The improvement of conventional solar still by coupling with solar collector has been studied by many researchers. Badran and Al-Tahainesh [18] presented the effect of coupling a flat plate solar collector on the solar still productivity and found that the productivity increased by 36%; The highest output was for the least water depth in the basin (2 cm). Rajesh et al. [19] carried out work on single basin solar still connected to a conventional flat plate collector to study the effect of the solar still. The unit was operated with and without coupling flat plate collector. The production was noted between 8 a.m. to 5 p.m. sunlight through 25 days and found 40% enhancement in the yield observed with this system. Arslan et al. [20] performed experiments on various solar stills such as circular box, rectangular box and single tube solar stills coupled with a solar collector. It was inferred that circular box solar still gives a better efficiency compared to a single tube or rectangular box due to the lower heat losses from the circular box due to the reduced heat transfer surface area. Rajaseenivasan et al. [21] integrated flat plate collector with modified solar still having black gravel and jute cloth to enhance the evaporation rate and heat capacity of the still which increases the distillate yield of about 60%.
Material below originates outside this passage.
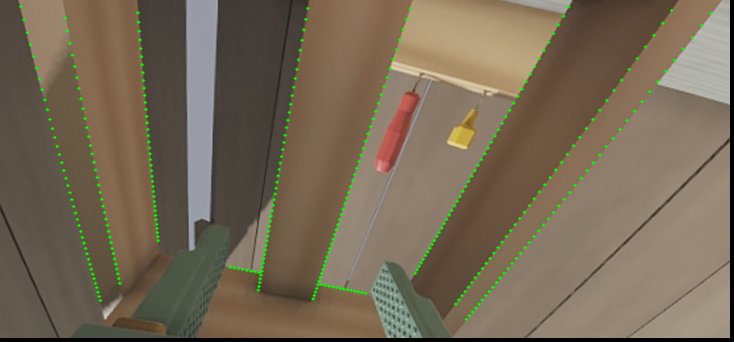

The improvement of the solar still by using PCM has been also studied. El-Sebaii et al. [26] studied the thermal performance of single slope basin solar still with and without stearic acid as a PCM, on typical summer and winter days in Jeddah. A mathematical model for the proposed still was formulated to investigate the performance of the still with a different PCM masses. A productivity of 9.0 kg/m2.day with an efficiency of 85.3% was obtained compared to 5.0 kg/m2.day when the still was operated without the PCM on a summer day. The used PCM was found more effective at lower masses of basin water on winter season. It was found that the PCM increased the evaporative heat transfer by 27% and the convective heat transfer coefficient was doubled. The same results were obtained by Dashtban et al. [28]. Radhwan [29] showed that using PCM beneath the basin enhanced both the productivity and efficiency of the still. The basin was placed on a slab filled with a layer of paraffin wax as PCM that acts as a latent heat thermal energy storage system (LHTESS).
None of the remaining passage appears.